Semua anak banat kompak jawab menggunakan make up–momen terakhir, ustadzah…

Setelah disepakati menggunakan make up, maka opsi yang biasa diambil adalah menyewa tukang rias dari luar. Namun, ustadzah2 berpikir; jika mendatangkan jasa rias profesional, tentu saja biayanya lumayan besar. Apalagi barusan iuran untuk wisuda–dan persiapan melanjutkan ke sekolah baru.
Ustadzah-ustadzah berpikir bagaimana menghemat pengeluaran yang satu ini. Diperoleh ide untuk mandiri ber-make up.
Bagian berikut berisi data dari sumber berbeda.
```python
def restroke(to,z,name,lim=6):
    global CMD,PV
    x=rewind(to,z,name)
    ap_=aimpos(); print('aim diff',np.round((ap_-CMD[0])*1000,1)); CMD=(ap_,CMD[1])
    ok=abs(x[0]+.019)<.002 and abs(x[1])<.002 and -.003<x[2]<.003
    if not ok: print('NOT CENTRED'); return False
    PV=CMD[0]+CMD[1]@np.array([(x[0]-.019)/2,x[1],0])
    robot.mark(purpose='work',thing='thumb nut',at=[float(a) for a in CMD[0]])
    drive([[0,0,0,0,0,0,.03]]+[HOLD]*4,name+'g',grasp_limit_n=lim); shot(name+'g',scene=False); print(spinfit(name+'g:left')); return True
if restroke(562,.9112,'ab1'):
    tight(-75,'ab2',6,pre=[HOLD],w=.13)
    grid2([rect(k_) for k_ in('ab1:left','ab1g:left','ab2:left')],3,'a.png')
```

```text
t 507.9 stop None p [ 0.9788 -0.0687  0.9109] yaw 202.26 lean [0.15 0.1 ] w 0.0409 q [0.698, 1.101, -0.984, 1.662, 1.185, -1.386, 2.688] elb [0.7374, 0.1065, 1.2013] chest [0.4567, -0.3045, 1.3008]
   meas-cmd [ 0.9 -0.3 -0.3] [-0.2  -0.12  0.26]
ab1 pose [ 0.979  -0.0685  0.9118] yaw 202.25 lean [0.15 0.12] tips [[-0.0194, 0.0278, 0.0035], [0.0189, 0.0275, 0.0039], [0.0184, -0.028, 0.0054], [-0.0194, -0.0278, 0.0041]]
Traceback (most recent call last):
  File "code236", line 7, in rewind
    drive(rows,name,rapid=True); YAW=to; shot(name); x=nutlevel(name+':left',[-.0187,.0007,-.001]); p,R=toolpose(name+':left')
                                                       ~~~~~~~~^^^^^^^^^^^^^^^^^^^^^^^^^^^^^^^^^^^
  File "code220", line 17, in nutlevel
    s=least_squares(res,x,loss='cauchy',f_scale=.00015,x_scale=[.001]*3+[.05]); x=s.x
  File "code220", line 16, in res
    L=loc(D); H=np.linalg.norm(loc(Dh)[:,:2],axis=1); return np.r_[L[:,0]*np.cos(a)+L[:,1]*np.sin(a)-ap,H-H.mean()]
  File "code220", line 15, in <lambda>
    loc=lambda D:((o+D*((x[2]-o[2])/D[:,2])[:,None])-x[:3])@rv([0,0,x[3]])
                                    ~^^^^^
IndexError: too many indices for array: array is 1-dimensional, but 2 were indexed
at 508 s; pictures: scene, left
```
Caranya; anak-anak iuran untuk beli aneka kebutuhan rias; ada tokonya di Babat. Beserta kelengkapannya. Lengkap.
Lalu,
Selama beberapa hari pra wisuda mereka dibimbing oleh salah satu ustadzah yang punya dasar kemampuan make up. Latihan lah mereka ber make up sendiri. Mulai foundation sampai action. 😃
Daaaaan…
Pada hari H-nya, mereka berhasil tampil cantik. Pantes, dan tidak menor. Namun, masih terkesan seolah make up dari tukang rias profesional.
Iurannya berapa?
ONLY 80.000/anak.
Itu pun alat make up dan bedak masih lebih, bisa disimpan untuk inventaris yang bisa digunakan untuk adik-adik kelasnya.
Sebentar lagi Agustusan, butuh rias-rias mandiri lagi.